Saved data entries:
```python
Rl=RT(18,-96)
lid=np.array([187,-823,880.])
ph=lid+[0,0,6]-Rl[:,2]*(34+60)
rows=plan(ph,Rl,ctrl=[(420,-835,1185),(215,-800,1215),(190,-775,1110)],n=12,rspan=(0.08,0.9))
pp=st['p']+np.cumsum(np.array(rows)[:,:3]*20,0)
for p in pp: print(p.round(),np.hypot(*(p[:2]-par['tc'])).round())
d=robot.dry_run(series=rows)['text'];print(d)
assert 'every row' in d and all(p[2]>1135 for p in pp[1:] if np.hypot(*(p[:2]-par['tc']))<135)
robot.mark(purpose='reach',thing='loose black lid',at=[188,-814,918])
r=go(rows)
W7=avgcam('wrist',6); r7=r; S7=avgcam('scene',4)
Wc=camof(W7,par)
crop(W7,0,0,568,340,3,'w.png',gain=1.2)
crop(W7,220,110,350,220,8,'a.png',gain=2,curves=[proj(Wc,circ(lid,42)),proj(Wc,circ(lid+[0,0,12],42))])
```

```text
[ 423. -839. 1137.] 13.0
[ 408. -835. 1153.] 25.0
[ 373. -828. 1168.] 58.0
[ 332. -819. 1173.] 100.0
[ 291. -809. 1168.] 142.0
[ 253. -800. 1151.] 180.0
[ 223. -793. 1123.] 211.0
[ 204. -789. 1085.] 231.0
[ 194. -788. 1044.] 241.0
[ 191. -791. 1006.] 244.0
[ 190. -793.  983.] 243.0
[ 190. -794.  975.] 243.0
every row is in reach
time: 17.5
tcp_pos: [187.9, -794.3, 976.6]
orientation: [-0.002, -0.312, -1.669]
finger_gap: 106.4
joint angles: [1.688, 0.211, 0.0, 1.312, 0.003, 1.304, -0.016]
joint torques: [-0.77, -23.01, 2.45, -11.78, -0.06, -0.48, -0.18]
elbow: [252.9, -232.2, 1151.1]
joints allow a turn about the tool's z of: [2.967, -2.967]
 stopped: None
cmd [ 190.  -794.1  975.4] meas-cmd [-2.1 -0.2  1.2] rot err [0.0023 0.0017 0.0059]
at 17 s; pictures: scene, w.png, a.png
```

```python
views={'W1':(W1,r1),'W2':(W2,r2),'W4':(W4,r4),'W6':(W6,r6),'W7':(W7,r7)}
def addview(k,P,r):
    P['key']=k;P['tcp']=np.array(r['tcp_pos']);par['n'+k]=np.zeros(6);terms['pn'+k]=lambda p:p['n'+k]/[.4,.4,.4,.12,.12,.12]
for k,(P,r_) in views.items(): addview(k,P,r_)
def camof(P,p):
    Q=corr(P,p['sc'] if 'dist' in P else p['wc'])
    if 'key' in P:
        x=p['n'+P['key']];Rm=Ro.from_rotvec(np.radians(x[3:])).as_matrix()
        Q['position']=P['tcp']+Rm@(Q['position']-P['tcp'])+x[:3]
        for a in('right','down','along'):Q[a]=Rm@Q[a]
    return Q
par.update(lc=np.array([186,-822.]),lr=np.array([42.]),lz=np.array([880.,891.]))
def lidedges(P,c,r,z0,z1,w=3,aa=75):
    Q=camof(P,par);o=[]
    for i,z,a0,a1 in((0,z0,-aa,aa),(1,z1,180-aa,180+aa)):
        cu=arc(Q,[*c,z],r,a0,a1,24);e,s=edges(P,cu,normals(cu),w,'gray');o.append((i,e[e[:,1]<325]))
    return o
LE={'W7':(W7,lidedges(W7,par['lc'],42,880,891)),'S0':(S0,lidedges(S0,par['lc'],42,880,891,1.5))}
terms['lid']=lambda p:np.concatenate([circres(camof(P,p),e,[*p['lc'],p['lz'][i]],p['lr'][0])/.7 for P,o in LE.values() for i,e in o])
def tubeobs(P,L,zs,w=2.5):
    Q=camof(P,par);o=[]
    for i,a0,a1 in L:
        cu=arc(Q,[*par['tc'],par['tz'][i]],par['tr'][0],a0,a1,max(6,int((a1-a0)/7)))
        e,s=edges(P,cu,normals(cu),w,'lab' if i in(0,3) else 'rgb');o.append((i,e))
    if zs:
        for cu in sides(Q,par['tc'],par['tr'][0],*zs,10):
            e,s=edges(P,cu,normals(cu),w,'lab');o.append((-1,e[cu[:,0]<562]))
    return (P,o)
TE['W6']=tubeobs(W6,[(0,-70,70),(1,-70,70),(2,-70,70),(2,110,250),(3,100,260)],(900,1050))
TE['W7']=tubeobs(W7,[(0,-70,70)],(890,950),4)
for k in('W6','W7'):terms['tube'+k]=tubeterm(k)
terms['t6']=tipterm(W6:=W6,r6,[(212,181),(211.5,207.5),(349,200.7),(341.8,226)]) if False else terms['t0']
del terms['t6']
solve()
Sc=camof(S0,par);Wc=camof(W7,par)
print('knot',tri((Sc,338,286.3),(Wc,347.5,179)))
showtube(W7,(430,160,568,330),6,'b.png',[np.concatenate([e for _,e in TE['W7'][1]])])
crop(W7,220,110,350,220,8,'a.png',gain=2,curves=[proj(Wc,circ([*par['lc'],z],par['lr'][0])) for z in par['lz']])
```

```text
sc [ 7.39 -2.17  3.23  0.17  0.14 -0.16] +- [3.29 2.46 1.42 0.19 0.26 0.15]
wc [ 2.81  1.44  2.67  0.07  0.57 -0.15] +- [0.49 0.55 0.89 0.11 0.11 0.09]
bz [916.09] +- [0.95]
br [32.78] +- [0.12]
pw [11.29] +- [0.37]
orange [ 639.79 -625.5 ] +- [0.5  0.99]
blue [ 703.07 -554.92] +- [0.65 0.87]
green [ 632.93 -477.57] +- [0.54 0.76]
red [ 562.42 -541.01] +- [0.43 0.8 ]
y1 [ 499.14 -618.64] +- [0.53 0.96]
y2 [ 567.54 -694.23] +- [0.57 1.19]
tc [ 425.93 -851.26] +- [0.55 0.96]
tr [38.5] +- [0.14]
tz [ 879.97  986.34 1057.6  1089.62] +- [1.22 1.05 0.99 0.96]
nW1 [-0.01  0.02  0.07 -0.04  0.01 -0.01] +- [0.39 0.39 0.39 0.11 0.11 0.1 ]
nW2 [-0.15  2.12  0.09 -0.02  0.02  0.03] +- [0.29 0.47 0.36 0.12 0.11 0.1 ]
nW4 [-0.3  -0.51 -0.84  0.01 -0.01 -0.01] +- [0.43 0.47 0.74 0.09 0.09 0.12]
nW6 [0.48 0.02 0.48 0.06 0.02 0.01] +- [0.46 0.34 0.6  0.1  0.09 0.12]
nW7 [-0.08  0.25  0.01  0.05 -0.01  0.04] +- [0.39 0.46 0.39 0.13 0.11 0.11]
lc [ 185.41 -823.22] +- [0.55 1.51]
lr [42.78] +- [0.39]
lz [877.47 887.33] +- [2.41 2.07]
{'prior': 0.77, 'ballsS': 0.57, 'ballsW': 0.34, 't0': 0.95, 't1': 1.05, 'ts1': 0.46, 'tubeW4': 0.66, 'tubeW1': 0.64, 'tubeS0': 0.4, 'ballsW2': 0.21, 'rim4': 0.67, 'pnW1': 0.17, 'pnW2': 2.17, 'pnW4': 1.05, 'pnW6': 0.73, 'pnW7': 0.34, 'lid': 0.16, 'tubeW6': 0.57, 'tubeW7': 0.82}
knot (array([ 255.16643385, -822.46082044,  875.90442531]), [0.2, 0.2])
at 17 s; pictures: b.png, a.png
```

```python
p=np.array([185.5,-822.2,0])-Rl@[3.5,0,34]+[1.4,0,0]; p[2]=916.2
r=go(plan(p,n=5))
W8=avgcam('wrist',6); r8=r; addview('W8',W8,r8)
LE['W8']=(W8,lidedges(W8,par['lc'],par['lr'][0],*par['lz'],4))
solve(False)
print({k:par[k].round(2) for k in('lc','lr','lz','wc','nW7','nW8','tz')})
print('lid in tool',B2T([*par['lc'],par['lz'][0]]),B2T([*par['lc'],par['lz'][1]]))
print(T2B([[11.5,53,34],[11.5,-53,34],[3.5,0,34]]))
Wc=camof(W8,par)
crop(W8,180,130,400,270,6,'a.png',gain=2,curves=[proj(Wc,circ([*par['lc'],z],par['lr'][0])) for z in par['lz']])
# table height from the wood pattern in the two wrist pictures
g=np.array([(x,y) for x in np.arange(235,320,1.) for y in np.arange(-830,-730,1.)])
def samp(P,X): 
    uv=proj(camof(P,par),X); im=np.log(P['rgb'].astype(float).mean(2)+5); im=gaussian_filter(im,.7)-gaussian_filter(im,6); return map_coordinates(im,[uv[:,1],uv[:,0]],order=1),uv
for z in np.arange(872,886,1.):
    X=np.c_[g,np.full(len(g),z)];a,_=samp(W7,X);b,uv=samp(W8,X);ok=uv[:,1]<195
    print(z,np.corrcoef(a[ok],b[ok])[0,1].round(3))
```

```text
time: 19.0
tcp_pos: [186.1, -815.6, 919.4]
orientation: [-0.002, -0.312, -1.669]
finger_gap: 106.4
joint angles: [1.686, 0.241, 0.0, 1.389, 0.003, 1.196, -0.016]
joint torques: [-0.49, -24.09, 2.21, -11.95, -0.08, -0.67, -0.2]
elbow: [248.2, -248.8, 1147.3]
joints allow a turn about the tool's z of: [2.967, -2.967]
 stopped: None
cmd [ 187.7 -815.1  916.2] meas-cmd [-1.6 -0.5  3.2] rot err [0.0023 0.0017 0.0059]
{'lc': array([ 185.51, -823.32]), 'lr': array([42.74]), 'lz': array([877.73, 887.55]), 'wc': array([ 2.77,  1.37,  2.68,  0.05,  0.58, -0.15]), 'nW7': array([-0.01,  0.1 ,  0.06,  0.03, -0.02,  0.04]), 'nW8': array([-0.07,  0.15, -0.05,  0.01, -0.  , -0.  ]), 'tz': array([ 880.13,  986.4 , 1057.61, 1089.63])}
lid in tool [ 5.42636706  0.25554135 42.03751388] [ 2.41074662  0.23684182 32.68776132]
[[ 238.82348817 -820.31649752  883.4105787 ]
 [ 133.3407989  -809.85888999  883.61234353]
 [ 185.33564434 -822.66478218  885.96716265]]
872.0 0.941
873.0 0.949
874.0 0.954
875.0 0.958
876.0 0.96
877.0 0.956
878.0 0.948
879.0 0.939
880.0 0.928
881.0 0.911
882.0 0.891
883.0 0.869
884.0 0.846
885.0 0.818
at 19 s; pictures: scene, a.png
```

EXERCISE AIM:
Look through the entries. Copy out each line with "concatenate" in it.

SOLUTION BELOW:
terms['lid']=lambda p:np.concatenate([circres(camof(P,p),e,[*p['lc'],p['lz'][i]],p['lr'][0])/.7 for P,o in LE.values() for i,e in o])
showtube(W7,(430,160,568,330),6,'b.png',[np.concatenate([e for _,e in TE['W7'][1]])])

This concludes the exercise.